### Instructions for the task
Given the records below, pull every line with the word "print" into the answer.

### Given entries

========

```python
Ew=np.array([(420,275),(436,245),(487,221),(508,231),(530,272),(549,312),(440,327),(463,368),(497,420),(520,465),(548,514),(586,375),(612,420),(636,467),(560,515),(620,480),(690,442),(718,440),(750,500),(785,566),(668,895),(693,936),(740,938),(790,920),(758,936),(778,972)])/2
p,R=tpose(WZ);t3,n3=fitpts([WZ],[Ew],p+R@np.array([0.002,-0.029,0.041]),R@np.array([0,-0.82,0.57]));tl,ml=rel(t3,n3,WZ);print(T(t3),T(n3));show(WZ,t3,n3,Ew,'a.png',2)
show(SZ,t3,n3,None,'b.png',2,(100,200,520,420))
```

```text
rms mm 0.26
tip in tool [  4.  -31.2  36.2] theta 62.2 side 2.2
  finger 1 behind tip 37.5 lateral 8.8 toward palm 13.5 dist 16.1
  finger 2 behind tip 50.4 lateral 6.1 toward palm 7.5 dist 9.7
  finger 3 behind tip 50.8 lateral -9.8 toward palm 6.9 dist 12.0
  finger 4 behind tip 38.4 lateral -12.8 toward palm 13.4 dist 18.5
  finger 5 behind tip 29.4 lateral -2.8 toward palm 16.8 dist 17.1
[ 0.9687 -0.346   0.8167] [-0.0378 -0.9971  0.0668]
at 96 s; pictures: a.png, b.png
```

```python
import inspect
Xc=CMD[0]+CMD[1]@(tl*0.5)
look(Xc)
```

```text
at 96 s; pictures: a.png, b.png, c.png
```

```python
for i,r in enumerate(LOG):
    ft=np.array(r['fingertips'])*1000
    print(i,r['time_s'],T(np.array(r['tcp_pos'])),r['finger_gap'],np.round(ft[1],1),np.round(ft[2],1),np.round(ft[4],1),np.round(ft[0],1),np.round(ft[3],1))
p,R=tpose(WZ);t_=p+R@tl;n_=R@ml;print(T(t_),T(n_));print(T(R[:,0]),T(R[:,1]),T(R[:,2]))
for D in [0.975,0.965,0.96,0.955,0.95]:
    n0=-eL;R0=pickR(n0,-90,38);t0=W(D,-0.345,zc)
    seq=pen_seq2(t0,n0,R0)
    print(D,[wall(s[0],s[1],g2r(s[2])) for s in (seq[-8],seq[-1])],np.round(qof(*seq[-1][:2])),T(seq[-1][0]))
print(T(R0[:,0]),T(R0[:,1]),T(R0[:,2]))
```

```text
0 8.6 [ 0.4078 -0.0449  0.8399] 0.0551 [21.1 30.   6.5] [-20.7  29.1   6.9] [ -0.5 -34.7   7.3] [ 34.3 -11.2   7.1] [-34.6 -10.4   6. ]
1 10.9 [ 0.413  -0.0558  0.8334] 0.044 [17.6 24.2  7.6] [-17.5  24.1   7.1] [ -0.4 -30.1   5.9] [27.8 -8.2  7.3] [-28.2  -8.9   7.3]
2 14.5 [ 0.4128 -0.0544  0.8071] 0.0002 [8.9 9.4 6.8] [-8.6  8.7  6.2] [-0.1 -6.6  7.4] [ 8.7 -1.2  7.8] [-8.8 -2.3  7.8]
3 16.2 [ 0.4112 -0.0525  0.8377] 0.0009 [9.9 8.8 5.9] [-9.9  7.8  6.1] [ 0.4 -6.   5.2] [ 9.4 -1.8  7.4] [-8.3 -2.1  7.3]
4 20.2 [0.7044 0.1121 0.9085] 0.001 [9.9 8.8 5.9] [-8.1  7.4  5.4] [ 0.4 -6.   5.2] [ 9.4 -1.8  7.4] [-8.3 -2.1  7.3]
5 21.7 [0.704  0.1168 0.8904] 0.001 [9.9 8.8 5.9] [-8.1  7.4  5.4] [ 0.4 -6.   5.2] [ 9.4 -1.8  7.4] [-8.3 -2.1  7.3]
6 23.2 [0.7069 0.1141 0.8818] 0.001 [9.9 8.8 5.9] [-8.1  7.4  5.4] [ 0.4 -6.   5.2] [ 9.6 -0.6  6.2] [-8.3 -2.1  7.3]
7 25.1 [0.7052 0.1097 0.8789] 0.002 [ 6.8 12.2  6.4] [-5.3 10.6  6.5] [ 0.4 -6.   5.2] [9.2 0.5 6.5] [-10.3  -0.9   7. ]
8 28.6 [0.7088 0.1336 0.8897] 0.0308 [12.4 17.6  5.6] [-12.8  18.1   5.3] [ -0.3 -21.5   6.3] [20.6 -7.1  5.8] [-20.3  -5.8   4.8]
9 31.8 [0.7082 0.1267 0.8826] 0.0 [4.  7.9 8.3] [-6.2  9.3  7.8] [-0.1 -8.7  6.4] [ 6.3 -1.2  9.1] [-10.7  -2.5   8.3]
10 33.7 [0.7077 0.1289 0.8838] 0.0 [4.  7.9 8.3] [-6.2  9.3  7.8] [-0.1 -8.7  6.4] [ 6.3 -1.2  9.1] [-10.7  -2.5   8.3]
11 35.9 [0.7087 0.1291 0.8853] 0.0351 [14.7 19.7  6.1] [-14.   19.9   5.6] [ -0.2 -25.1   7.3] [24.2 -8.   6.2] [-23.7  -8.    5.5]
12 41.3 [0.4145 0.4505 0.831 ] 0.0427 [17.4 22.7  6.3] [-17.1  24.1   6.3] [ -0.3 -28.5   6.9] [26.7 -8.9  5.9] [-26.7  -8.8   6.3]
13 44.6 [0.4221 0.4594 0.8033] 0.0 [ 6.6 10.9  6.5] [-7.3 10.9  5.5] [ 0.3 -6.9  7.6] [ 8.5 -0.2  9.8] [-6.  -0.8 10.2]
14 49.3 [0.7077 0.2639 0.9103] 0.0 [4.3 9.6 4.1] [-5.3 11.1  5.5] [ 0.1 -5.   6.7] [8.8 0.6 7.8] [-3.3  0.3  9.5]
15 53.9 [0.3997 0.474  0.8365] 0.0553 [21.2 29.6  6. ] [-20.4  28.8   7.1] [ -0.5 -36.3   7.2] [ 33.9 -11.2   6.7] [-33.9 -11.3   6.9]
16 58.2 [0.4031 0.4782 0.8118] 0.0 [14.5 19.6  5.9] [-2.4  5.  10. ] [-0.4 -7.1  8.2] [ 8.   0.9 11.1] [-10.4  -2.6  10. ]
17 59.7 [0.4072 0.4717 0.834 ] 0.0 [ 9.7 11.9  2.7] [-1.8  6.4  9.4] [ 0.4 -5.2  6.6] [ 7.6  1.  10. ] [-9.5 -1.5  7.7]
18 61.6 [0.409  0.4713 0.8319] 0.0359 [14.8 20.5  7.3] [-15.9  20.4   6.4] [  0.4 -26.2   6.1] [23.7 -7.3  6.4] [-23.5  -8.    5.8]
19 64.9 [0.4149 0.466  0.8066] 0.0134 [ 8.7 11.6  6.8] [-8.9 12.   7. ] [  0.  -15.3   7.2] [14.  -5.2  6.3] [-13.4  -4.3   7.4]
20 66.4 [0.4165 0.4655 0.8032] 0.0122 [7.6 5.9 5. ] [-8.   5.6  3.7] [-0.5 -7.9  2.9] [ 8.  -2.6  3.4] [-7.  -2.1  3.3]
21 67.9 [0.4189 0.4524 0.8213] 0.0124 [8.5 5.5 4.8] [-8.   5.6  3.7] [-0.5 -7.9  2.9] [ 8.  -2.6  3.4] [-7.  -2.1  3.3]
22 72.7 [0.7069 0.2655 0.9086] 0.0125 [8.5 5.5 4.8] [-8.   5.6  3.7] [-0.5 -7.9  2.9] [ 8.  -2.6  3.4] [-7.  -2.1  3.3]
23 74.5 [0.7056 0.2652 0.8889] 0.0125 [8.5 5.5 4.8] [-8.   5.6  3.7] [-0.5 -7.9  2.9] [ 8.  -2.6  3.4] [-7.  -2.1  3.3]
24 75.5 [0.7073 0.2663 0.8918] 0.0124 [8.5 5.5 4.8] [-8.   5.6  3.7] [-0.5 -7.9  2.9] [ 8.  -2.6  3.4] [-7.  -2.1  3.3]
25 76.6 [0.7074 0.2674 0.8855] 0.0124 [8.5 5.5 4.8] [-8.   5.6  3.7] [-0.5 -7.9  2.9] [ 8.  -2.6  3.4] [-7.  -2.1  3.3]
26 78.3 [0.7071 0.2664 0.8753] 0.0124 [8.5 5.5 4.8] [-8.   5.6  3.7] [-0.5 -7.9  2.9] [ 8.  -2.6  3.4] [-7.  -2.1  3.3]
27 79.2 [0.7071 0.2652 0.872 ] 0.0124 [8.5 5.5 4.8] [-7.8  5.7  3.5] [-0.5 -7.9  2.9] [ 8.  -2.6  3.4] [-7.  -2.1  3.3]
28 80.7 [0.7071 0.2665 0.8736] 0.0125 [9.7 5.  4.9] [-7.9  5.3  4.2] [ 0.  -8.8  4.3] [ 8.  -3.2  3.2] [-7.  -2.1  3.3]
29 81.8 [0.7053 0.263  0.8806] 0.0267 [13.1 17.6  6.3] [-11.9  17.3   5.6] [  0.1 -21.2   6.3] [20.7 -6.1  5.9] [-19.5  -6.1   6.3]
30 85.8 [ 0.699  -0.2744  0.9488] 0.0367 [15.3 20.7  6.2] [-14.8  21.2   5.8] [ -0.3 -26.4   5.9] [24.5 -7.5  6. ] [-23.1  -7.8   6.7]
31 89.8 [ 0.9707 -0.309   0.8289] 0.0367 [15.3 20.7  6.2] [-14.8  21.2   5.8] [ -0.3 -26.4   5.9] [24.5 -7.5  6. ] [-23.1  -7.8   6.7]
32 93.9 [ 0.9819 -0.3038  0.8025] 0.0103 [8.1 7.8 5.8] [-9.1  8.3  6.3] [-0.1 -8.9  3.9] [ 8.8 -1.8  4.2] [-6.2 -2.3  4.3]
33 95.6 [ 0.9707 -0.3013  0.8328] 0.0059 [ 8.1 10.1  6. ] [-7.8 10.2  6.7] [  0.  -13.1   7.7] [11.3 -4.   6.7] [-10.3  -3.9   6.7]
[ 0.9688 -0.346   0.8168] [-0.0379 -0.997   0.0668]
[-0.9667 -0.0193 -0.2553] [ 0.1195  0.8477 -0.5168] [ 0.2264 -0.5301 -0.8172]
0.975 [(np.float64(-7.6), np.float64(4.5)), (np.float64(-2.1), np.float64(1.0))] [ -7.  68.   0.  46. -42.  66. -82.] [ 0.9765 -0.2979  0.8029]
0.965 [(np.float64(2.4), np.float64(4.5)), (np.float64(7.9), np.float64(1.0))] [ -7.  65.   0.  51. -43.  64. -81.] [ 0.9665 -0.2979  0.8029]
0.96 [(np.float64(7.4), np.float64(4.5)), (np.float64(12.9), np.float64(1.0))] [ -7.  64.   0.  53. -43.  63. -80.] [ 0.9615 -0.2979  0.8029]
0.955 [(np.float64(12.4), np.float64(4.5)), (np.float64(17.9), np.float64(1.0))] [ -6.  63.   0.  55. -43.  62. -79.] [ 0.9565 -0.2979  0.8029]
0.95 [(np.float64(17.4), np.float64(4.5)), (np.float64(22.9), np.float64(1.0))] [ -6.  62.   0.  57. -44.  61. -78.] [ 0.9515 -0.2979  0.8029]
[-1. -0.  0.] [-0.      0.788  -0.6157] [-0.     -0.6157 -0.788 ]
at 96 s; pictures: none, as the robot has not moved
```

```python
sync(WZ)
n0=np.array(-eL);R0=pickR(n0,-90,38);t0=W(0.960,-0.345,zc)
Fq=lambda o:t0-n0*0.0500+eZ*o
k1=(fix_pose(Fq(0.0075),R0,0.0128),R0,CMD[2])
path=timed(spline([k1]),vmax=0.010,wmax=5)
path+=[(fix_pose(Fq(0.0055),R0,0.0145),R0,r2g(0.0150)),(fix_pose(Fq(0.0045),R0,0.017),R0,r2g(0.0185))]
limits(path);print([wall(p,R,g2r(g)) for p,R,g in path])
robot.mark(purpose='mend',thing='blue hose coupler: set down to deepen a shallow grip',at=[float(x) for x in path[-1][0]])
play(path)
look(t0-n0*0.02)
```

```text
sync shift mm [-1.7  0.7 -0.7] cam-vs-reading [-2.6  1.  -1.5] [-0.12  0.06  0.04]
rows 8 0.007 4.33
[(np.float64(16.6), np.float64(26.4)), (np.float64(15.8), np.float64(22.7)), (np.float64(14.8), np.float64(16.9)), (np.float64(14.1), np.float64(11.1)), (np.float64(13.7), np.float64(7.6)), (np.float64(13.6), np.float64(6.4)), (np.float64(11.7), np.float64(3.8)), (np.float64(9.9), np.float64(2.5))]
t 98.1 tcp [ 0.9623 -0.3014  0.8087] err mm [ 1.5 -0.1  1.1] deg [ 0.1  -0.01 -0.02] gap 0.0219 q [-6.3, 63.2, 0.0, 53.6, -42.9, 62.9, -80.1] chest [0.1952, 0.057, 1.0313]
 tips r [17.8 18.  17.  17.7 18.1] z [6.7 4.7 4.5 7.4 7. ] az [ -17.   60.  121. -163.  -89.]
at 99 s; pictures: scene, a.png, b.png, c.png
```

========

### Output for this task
p,R=tpose(WZ);t3,n3=fitpts([WZ],[Ew],p+R@np.array([0.002,-0.029,0.041]),R@np.array([0,-0.82,0.57]));tl,ml=rel(t3,n3,WZ);print(T(t3),T(n3));show(WZ,t3,n3,Ew,'a.png',2)
    print(i,r['time_s'],T(np.array(r['tcp_pos'])),r['finger_gap'],np.round(ft[1],1),np.round(ft[2],1),np.round(ft[4],1),np.round(ft[0],1),np.round(ft[3],1))
p,R=tpose(WZ);t_=p+R@tl;n_=R@ml;print(T(t_),T(n_));print(T(R[:,0]),T(R[:,1]),T(R[:,2]))
    print(D,[wall(s[0],s[1],g2r(s[2])) for s in (seq[-8],seq[-1])],np.round(qof(*seq[-1][:2])),T(seq[-1][0]))
print(T(R0[:,0]),T(R0[:,1]),T(R0[:,2]))
limits(path);print([wall(p,R,g2r(g)) for p,R,g in path])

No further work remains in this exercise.